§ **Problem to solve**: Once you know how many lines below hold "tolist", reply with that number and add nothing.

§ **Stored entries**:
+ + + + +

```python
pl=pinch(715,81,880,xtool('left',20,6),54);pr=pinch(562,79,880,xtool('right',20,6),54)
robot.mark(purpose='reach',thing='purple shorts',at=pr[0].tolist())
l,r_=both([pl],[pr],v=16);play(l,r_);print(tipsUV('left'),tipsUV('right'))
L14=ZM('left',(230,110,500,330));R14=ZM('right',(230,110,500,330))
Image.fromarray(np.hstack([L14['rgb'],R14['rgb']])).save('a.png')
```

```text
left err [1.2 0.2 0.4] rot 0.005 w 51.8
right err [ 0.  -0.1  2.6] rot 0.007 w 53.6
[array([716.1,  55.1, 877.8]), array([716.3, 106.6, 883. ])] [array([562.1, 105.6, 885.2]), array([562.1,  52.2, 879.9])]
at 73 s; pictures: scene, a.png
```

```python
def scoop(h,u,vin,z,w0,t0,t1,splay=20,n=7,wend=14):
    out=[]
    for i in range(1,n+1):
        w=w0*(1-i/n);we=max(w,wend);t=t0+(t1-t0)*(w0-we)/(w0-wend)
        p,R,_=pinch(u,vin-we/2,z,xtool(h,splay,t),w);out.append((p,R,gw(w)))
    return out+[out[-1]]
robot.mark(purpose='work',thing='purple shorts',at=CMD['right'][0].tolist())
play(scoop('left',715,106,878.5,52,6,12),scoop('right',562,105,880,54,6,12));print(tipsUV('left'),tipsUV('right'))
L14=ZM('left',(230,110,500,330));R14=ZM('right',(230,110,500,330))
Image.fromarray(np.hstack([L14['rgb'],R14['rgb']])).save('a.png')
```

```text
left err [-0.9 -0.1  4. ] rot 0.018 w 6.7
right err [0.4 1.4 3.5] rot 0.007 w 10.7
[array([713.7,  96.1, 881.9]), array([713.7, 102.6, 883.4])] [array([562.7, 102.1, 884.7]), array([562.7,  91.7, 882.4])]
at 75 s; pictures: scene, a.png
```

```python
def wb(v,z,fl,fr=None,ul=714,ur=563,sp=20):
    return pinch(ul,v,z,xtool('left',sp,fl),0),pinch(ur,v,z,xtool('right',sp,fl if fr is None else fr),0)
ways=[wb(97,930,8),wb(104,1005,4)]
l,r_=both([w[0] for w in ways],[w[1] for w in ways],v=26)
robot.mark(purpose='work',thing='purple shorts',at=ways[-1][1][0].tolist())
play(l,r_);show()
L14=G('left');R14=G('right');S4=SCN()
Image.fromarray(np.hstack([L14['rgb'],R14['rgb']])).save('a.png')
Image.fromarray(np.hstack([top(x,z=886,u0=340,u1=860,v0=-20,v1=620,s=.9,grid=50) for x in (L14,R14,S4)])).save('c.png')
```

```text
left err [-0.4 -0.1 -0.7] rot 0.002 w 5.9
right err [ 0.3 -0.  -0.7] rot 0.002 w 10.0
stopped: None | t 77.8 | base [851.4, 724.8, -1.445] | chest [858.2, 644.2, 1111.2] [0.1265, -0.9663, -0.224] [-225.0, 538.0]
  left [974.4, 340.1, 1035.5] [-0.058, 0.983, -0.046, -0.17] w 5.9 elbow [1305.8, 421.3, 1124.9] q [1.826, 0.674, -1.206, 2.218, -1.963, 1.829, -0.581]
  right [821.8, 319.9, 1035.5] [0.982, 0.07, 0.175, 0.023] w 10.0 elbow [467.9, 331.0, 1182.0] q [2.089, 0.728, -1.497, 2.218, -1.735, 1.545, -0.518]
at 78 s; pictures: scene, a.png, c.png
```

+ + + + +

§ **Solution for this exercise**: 3